Working groups









Working Group 1 – The (imaginary) construction of the other
The purpose of this WG has been to debate late medieval and early modern strategies for constructing religious, political and cultural otherness. To this end, it has focused on three research fields.
WG1 Research Field a) Anthropology and otherness: semantic discourses on the creation of the other. Common research question: how to analyse in linguistic and anthropological terms the Christians’ definition of Islam and the self definition by Muslims in Europe?
WG1 Research Field b) From text to image, from image to text. Common research questions: what was the influence of literature on the representation of Islam in Europe? What was the role of images of Islam in shaping the literary universe of otherness?; What was the depiction of Europeans and Christians in Turkish, Persian and Arabic literature?
WG1 Research Field c) Material culture in the construction of the other. Common research questions: what was the role of the Islamic heritage in Europe on the shaping the perception of otherness? How to assess the mobility of heritage objects between Islam and Christian Europe, including types of goods transported by immigrants, diplomatic gift exchanges, war booty, repercussions for their host countries, acquisition of other goods and cultural hybridism? What do Islamic objects tell us in relation to the history of science? Has Islamic material culture been a part of European common heritage?

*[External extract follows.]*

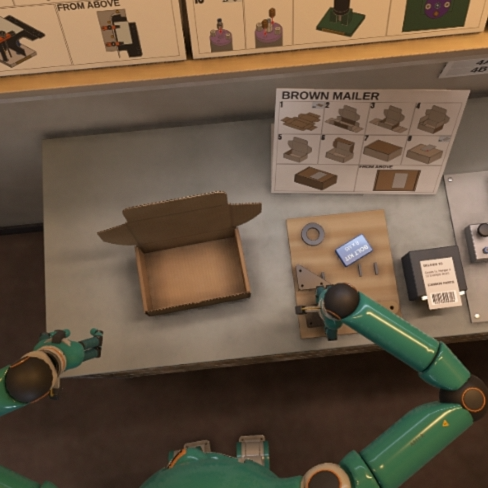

Working Group 2 – Migration and identity: National identities, local identities, religious identities
The purpose of this WG has been to spur debate on how migratory flows of Christians in Islamic territories, and vice-versa, influenced the shaping of the identities of the host peoples and immigrants during the Middle Ages and early modern period. This has looked at exile, expulsions, gender issues, and simple population movements.

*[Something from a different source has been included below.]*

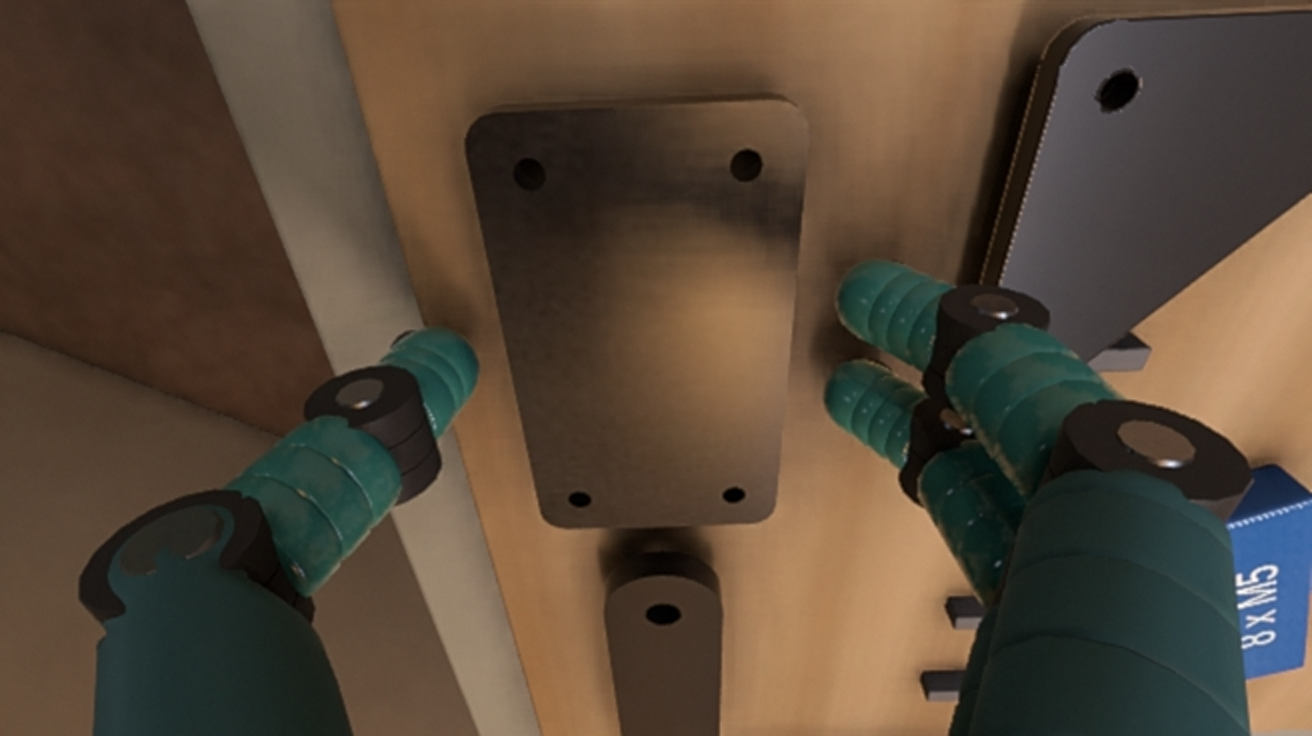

WG2 Research Field a) Soldiers, prisoners, converts, renegades and the expelled: permeability among moving groups. Common research questions: how wars and religious policies on acculturation for Islam influenced population migration and the fluidity of identity? what happens if we compare conversion/migration from Christianity to Islam and the reverse, analysing survival strategies on both sides?

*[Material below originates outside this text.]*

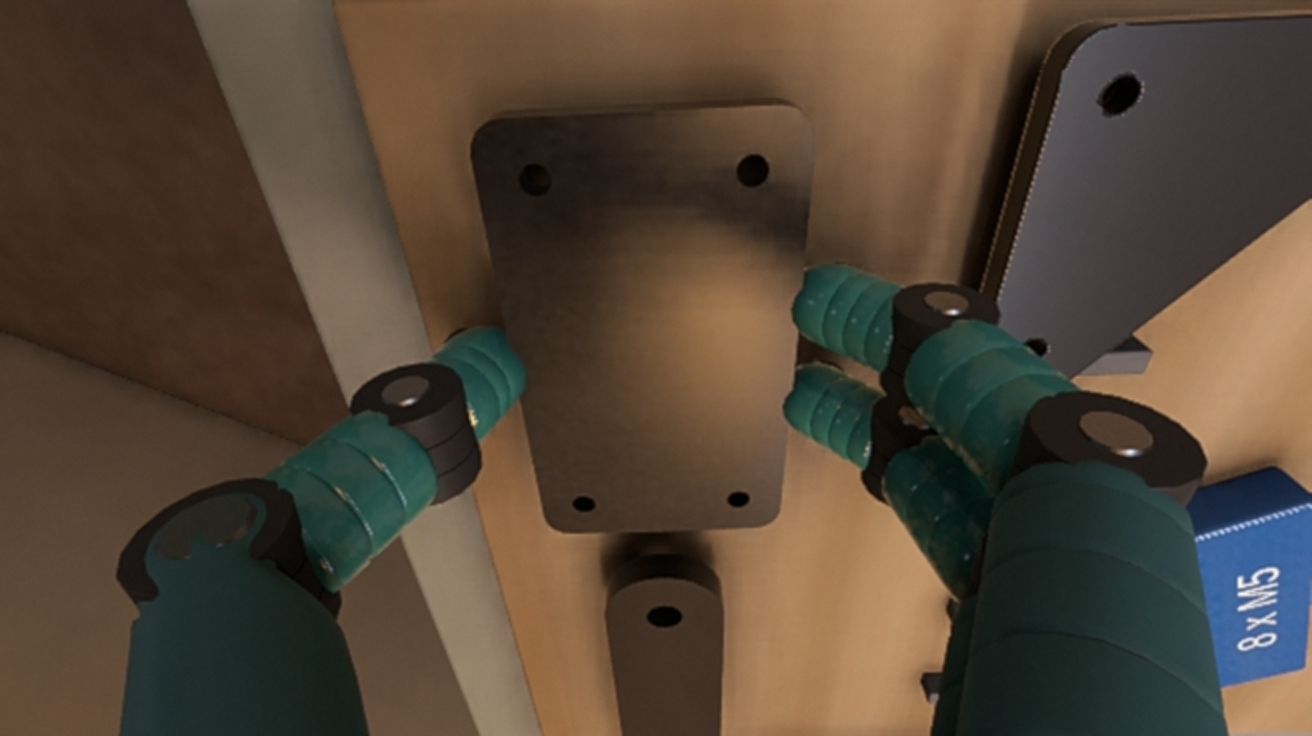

WG2 Research Field b) Trade and migration. Common research question: A very important phenomenon in the Mediterranean was an often highly profitable trans cultural trade, mostly made possible by different diasporas, what then was the role of trade in population movement and in creating identities? The principal centres of migration and trade will be looked at, mapping the degree of the interactions.
WG2 Research Field c) Moving scriptures. Common research questions: how and why Islamic manuscripts spread in Europe? Movement of Korans through the continent. Historiography on this process.
Working Group 3 – Beyond Borders
This WG has been responsible for debating the concept of borders, value and representation during the late Middle Ages and early modern period.
WG3 Research Field a) The concept of border. Common research questions: The concept of border. Legal frameworks between countries. Permeability of borders. Common research questions: how borders were viewed in relation to the ‘other’ in each European country, contrasting Muslim and Christian perspectives? What can we learn from legal and literary sources on this issue in different territories?
Research Field b) The representation of borders. Common research questions: The representation of borders. Common research questions: how have borders been represented in each tradition? What symbols were used to represent them and how did they influence the shaping of otherness? How could we merge approaches grounded in cultural history, art history and literature to assess this issue?